Surf fishing is land-based game fishing while standing on the shoreline or wading into the surf zone. A general term, surf fishing may or may not include casting a lure or bait, and refers to all types of shore fishing – from sandy and rocky beaches, rock jetties, or even fishing piers. The terms surfcasting or beachcasting refer more specifically to surf fishing from the beach by casting into the surf at or near the shoreline. With few exceptions, surf fishing is done in saltwater. The most common misconception about surf fishing is the idea that one must cast as far out as possible in order to reach the fish. At beaches on the west coast of the United States, and in fact, at most beaches around the world, you only really need to get your bait into knee-deep water. This is referred to as surf fishing the "skinny" (the skinny water).


Surf fishing at Calshot, Hampshire

The basic idea of most surfcasting is to cast a bait or lure as far out into the water as is necessary to reach the target fish from the shore. This may or may not require long casting distances. Basic surf fishing can be done with a fishing rod between 7 feet and 18 feet long, with an extended butt section, equipped with a suitably-sized spinning or conventional (revolving spool) casting reel. In addition to rod and reel, the surf fisherman needs terminal tackle and bait or lure. Terminal tackle is the equipment at the far end of the line: hooks, swivels, lines and leaders.

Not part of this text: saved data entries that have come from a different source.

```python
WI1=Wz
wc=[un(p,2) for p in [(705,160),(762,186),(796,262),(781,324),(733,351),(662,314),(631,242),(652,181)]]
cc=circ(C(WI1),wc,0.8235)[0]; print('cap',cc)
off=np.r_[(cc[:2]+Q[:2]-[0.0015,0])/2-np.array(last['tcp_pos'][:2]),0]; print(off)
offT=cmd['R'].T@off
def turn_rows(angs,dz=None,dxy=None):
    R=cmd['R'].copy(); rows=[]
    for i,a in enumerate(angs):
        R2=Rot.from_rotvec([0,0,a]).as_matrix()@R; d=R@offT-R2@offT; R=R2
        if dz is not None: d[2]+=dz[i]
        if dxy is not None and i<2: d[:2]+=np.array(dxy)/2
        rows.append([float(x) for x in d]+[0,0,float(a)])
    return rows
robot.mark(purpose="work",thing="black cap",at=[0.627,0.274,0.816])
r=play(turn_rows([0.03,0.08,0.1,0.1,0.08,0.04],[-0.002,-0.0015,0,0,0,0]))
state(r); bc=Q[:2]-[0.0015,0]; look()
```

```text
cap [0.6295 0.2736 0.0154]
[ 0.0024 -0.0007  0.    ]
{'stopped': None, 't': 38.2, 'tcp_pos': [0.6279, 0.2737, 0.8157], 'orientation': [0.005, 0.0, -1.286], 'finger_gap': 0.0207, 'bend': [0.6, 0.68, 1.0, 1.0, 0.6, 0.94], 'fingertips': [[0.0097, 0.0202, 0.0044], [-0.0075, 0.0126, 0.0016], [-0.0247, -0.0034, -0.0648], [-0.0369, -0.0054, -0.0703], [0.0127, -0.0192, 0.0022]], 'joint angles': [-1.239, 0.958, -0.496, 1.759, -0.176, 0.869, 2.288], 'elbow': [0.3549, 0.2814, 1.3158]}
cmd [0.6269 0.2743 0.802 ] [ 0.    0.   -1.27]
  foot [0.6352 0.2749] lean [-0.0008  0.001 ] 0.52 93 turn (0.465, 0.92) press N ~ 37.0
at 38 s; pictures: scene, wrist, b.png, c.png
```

Surf fishing rigs like the snood rig are essential tools for anglers targeting fish from shorelines and beaches. The snood rig, known for its effectiveness in turbulent surf conditions, consists of multiple hooks branching off the main line, each attached to shorter lines called snoods. This setup helps present bait at various depths in the water column, increasing the chances of attracting fish that may be feeding closer to the bottom or higher up in the water. The snood rig's versatility makes it ideal for adapting to different surf conditions and fish behaviors, ensuring anglers have a better chance of success in catching a variety of species from the shore.

Dedicated surfcasters usually possess an array of terminal and other tackle, with fishing rods and reels of different lengths and actions, and lures and baits of different weights and capabilities. Depending on fishing conditions and the type of fish they are trying to catch, such surfcasters tailor bait and terminal tackle to rod and reel and the size and species of fish targeted. Reels and other equipment need to be constructed so they resist the corrosive and abrasive effects of salt and sand.

Surf fishermen who use artificial lures, cast and retrieve them to entice a bite from the target species. There are hundreds of different lures effective for surf fishing, such as spoons, plugs, soft plastics and jigs. Most can be purchased from local bait and tackle shops, online tackle retailers, at fishing tackle expositions or specialized surf fishing catalogs. Most surfcasters carry with them a "surf bag" which holds a selection of lures to facilitate fast changes of lures appropriate to current fishing conditions, saving trips back to the beach or vehicle to change equipment.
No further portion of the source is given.